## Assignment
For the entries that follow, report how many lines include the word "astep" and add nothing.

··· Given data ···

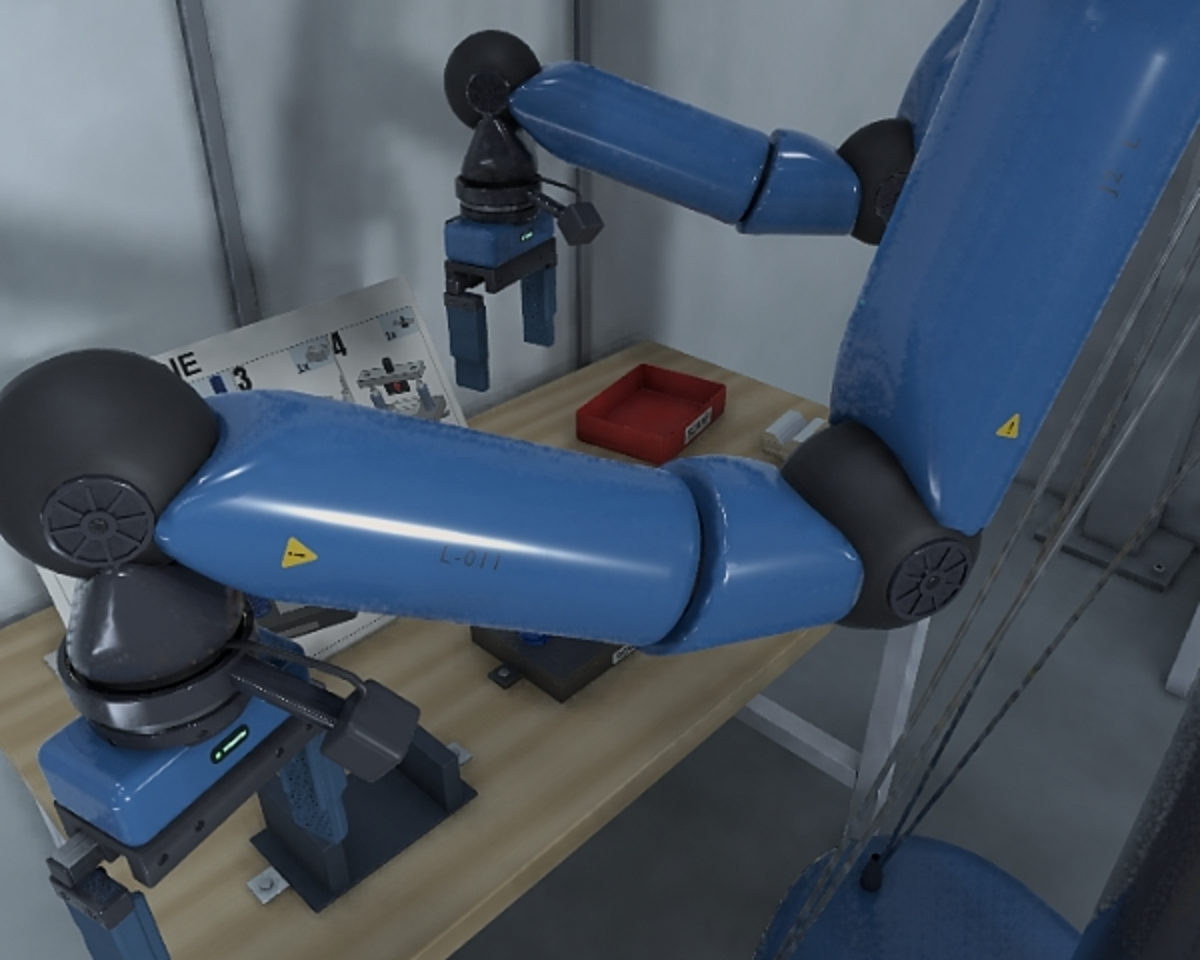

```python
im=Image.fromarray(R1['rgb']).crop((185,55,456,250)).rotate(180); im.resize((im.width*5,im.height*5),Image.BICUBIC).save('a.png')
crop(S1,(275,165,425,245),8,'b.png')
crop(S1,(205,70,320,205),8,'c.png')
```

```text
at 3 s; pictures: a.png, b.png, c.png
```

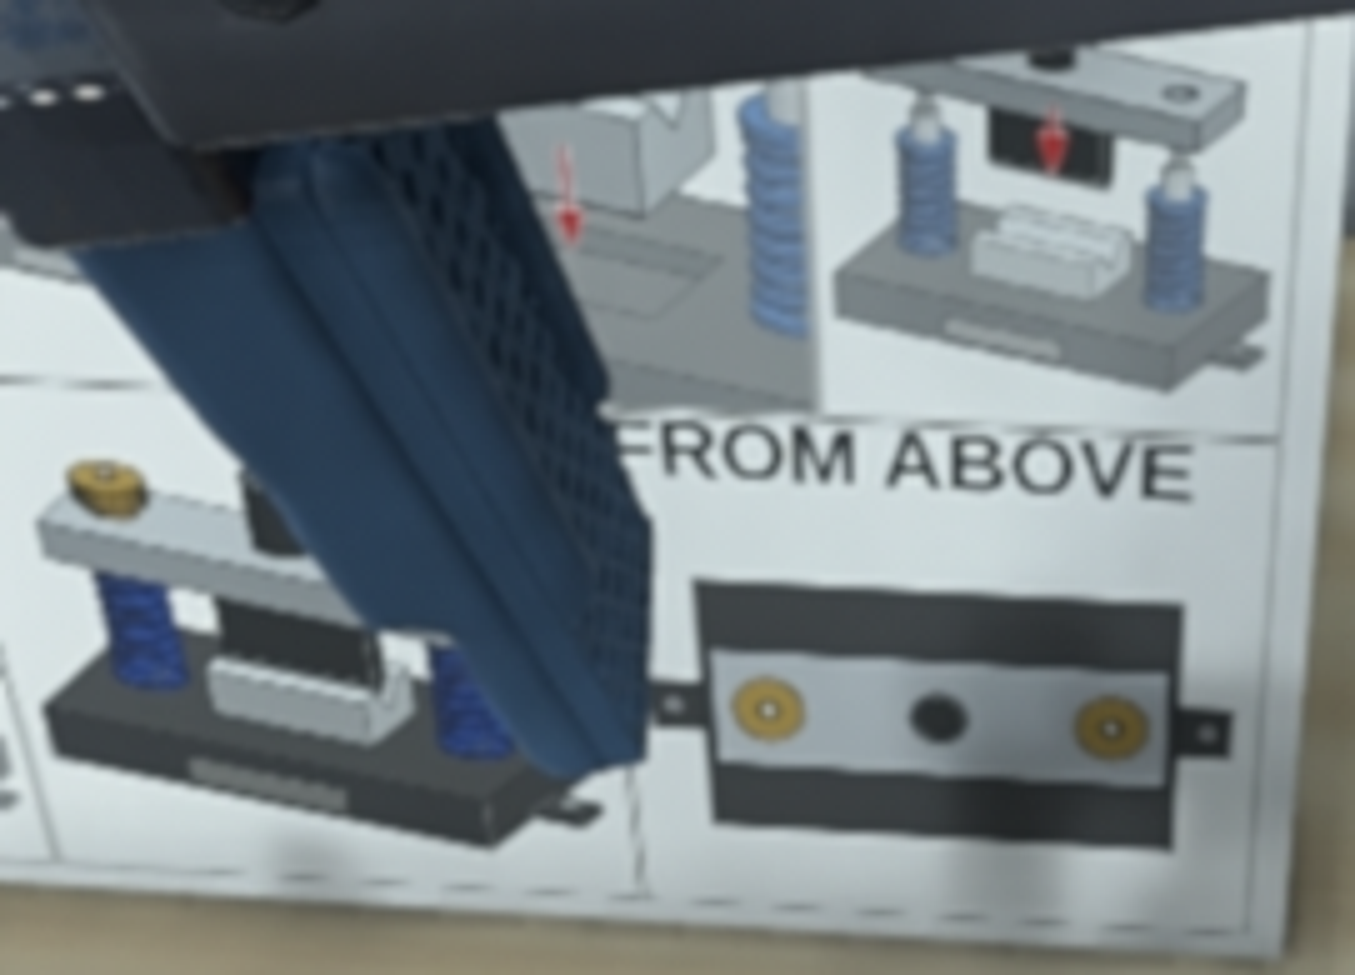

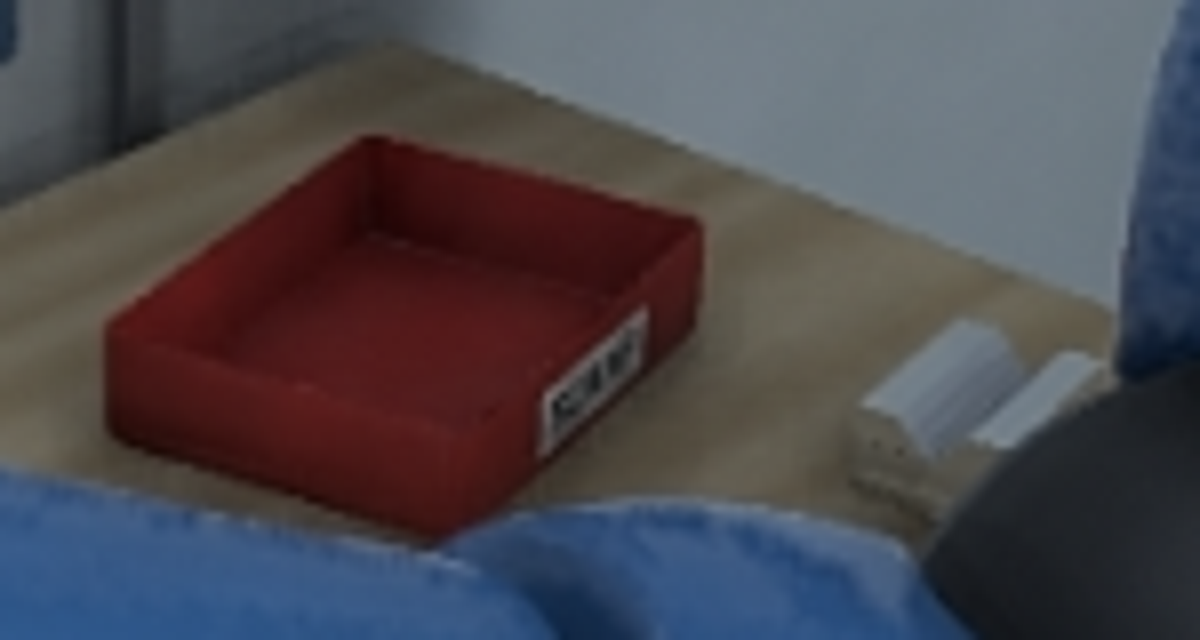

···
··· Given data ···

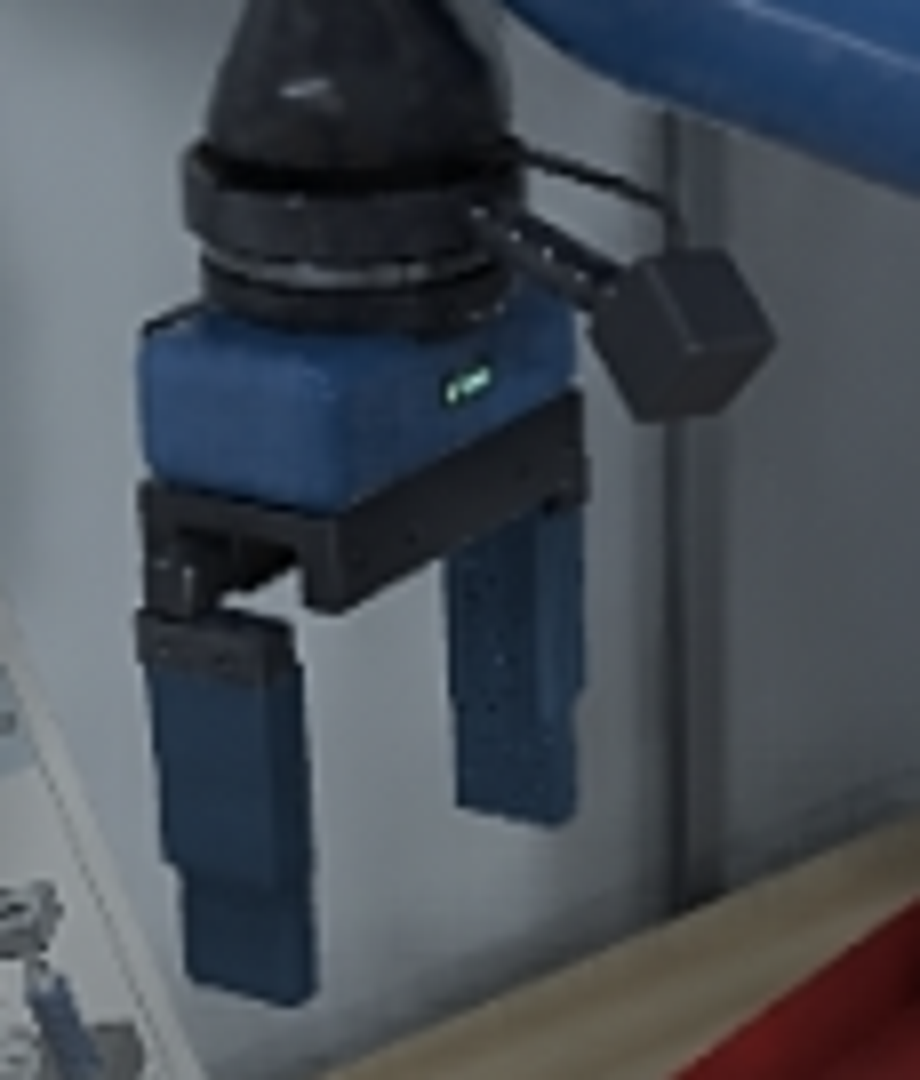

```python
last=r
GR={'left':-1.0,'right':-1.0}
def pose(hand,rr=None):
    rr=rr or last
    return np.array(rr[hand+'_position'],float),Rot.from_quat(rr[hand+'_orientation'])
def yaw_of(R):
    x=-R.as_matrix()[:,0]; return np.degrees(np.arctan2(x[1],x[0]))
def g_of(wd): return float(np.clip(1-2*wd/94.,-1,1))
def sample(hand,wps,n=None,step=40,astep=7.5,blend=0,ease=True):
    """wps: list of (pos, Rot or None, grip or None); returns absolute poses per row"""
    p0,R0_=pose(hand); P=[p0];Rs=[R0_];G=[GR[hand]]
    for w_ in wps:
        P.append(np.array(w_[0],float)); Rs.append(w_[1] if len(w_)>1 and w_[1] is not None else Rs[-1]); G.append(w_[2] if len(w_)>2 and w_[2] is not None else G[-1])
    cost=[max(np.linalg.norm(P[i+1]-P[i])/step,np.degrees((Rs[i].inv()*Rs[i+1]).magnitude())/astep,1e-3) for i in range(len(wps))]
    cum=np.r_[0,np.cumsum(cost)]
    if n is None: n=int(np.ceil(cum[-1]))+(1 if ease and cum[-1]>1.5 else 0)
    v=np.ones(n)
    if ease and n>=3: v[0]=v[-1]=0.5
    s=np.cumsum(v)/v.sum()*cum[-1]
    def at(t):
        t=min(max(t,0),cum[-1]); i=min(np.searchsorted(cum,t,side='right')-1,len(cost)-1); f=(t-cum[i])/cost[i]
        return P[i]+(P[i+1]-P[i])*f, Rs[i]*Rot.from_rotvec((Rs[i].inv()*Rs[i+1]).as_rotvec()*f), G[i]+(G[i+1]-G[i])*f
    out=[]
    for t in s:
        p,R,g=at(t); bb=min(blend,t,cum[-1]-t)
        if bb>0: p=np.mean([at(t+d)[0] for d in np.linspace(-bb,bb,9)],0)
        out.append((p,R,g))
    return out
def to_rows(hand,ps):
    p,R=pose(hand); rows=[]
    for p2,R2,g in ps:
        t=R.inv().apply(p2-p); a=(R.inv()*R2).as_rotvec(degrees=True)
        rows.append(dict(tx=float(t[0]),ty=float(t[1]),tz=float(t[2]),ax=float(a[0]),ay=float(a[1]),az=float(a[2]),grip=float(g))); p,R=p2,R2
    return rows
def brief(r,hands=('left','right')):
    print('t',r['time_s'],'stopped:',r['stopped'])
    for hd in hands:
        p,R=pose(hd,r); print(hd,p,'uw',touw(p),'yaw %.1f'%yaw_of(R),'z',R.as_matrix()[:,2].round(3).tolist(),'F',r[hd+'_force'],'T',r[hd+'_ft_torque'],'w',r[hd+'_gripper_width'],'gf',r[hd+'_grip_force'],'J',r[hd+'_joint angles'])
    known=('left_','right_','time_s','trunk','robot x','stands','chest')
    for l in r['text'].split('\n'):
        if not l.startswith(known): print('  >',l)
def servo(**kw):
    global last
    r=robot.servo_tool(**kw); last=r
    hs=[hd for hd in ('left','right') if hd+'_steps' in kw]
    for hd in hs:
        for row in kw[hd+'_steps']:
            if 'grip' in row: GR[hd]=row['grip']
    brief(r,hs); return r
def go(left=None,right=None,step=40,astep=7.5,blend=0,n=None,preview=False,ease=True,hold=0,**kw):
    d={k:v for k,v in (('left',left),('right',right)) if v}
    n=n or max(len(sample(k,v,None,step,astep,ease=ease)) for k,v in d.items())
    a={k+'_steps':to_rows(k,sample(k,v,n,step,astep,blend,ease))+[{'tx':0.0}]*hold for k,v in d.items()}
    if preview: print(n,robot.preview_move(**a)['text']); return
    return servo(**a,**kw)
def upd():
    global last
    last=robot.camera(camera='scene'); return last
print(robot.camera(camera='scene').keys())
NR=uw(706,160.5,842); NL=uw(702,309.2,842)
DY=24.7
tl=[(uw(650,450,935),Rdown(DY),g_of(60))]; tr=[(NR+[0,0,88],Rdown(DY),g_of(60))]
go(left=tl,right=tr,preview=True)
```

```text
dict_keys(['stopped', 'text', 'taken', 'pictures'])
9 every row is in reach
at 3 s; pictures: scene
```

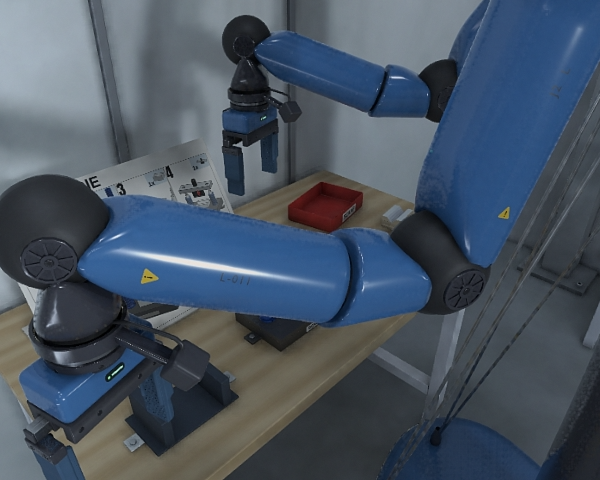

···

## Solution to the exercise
5